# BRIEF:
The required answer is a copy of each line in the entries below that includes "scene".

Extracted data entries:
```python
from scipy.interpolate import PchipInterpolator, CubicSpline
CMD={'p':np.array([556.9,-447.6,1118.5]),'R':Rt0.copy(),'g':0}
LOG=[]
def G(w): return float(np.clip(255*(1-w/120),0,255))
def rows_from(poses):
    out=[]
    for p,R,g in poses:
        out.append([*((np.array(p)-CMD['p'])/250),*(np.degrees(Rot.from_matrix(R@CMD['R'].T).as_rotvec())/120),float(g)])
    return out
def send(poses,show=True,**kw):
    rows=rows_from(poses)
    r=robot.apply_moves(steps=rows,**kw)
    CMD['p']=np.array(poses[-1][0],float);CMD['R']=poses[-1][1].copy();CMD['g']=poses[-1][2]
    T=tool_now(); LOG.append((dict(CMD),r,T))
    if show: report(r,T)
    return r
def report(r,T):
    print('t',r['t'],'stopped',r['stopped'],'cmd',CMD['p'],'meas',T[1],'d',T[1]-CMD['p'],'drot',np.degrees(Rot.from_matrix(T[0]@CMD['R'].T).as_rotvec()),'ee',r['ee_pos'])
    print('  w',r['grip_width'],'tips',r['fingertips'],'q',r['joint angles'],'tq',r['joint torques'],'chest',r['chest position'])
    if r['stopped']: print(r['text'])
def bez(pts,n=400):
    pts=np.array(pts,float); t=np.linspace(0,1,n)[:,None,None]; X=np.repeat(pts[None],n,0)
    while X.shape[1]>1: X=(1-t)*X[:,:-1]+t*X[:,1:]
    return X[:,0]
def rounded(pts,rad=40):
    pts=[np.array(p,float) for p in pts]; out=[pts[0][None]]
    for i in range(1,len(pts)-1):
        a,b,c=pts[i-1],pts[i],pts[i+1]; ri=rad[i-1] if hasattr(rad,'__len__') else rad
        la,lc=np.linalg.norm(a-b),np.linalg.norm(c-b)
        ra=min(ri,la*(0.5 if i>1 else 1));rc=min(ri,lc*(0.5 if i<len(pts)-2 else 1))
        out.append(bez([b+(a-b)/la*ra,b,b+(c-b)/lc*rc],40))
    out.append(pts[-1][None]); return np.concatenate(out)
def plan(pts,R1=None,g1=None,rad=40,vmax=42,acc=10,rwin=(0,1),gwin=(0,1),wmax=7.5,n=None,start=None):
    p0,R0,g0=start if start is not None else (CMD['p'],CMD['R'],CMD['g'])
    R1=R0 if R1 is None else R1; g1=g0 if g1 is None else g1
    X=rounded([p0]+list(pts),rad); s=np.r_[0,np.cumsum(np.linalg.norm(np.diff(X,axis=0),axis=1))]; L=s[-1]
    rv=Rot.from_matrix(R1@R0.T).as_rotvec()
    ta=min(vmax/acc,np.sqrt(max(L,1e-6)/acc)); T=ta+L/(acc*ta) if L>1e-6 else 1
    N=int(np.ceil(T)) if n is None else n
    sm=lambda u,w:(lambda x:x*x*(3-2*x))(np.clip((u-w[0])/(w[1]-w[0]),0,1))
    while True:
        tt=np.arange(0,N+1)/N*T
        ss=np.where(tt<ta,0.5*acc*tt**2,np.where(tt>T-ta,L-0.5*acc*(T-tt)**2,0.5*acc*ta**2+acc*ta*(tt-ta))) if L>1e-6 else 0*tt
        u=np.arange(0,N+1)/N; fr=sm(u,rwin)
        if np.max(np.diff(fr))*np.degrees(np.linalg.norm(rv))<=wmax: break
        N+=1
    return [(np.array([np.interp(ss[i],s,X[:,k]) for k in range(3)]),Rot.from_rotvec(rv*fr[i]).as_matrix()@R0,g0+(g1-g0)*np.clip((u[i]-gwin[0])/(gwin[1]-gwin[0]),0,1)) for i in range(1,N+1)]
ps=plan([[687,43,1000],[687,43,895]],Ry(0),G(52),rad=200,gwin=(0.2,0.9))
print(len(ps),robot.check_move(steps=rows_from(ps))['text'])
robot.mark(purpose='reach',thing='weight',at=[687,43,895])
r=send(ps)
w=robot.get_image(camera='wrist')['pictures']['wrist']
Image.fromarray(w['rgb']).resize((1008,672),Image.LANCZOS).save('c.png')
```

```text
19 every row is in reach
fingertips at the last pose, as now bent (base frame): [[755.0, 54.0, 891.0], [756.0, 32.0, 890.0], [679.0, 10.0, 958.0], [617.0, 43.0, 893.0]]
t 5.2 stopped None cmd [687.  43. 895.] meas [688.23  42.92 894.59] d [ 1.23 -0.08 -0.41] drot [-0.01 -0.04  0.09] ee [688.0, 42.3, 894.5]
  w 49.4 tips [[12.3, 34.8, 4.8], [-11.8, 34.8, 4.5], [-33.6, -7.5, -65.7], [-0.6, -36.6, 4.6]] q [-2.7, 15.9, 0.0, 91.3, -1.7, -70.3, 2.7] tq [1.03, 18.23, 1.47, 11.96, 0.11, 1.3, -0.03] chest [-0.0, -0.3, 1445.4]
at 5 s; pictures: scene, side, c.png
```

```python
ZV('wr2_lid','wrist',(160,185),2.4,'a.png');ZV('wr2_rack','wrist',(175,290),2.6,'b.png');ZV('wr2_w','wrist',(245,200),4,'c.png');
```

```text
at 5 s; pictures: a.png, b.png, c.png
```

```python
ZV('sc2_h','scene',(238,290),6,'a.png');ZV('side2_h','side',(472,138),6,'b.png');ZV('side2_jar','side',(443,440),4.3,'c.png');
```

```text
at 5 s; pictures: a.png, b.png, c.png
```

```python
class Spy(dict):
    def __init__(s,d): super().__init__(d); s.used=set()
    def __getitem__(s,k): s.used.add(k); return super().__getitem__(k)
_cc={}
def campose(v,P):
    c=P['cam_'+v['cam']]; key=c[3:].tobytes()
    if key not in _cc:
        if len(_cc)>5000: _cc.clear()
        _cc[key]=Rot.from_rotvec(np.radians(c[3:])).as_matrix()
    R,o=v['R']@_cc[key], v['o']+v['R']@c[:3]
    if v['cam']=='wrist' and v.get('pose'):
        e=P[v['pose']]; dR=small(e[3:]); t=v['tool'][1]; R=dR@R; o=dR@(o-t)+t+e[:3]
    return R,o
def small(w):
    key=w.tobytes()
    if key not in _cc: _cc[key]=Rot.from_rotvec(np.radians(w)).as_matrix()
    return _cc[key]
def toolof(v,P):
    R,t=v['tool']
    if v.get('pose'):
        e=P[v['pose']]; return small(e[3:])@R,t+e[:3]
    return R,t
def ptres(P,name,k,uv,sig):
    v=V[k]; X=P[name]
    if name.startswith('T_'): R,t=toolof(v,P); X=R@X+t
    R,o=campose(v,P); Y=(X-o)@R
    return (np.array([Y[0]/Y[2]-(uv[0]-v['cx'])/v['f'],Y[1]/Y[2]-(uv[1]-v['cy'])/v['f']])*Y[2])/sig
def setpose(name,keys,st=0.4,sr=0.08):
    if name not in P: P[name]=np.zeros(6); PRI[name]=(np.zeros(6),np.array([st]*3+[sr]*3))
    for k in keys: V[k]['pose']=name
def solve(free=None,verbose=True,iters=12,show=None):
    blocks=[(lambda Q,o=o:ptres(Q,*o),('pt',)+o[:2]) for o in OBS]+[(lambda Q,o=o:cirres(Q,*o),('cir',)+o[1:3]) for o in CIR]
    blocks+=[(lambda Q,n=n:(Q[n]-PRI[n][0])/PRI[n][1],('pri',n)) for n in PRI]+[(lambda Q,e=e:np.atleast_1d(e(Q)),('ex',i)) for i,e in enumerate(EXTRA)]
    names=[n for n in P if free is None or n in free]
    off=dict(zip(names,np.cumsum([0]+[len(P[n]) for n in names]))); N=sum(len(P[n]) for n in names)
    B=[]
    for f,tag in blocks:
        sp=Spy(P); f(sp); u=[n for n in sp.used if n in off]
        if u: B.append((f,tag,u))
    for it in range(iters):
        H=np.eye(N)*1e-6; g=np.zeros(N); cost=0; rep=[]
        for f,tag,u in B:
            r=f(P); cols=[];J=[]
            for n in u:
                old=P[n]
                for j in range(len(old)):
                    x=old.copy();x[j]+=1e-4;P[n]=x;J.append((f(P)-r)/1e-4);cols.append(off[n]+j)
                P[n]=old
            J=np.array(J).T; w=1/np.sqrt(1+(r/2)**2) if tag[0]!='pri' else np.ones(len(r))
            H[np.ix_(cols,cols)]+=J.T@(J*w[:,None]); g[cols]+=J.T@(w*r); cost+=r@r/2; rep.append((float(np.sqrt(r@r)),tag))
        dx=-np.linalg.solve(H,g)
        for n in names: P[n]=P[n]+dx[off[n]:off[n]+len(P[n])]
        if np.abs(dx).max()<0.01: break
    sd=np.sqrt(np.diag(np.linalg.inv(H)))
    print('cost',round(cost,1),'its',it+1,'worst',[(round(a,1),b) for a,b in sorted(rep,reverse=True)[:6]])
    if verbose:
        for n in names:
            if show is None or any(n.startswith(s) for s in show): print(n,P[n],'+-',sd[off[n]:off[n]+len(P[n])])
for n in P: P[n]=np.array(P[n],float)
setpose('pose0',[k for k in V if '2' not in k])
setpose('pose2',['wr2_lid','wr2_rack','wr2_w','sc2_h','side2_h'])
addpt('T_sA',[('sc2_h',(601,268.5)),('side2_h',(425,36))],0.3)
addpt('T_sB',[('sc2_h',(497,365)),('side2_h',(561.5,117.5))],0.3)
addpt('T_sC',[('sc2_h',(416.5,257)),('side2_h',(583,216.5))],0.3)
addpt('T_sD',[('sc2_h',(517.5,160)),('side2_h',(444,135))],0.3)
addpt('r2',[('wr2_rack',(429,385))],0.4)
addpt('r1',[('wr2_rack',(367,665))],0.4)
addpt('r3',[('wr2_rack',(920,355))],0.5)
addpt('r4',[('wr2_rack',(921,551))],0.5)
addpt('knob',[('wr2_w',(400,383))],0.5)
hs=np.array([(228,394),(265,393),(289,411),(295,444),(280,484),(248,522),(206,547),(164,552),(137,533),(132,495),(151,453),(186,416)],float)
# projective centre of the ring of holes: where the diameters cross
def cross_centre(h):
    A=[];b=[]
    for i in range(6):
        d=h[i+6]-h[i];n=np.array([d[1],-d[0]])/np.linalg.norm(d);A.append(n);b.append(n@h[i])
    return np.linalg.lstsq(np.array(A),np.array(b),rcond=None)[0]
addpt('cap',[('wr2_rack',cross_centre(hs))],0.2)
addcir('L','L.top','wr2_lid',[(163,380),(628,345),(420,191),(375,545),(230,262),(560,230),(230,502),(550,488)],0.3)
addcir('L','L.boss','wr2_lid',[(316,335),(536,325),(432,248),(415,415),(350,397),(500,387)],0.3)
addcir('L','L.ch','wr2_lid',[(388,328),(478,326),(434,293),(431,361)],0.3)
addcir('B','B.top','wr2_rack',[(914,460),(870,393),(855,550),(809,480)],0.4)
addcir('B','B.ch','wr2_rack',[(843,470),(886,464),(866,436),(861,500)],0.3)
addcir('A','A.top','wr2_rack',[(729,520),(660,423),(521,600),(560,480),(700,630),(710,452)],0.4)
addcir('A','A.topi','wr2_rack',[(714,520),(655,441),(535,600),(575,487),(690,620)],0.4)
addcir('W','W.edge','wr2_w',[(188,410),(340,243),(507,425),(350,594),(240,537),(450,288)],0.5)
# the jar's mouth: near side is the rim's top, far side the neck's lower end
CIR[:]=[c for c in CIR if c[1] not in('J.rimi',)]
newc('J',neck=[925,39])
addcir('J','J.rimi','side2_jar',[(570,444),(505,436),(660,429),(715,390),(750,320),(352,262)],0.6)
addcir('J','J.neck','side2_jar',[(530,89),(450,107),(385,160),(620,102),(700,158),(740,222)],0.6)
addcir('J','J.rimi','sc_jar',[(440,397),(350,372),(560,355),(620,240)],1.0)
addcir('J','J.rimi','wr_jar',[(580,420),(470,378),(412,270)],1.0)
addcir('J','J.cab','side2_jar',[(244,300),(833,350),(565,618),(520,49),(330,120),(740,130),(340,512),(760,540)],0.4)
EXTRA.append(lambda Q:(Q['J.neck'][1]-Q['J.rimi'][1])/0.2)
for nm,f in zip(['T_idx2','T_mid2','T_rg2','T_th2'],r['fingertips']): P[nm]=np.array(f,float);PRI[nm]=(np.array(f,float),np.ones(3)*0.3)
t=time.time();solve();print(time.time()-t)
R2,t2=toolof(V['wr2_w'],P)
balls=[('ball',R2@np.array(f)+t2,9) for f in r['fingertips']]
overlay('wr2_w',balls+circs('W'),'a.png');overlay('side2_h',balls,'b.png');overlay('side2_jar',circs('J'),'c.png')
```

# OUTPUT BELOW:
at 5 s; pictures: scene, side, c.png
ZV('sc2_h','scene',(238,290),6,'a.png');ZV('side2_h','side',(472,138),6,'b.png');ZV('side2_jar','side',(443,440),4.3,'c.png');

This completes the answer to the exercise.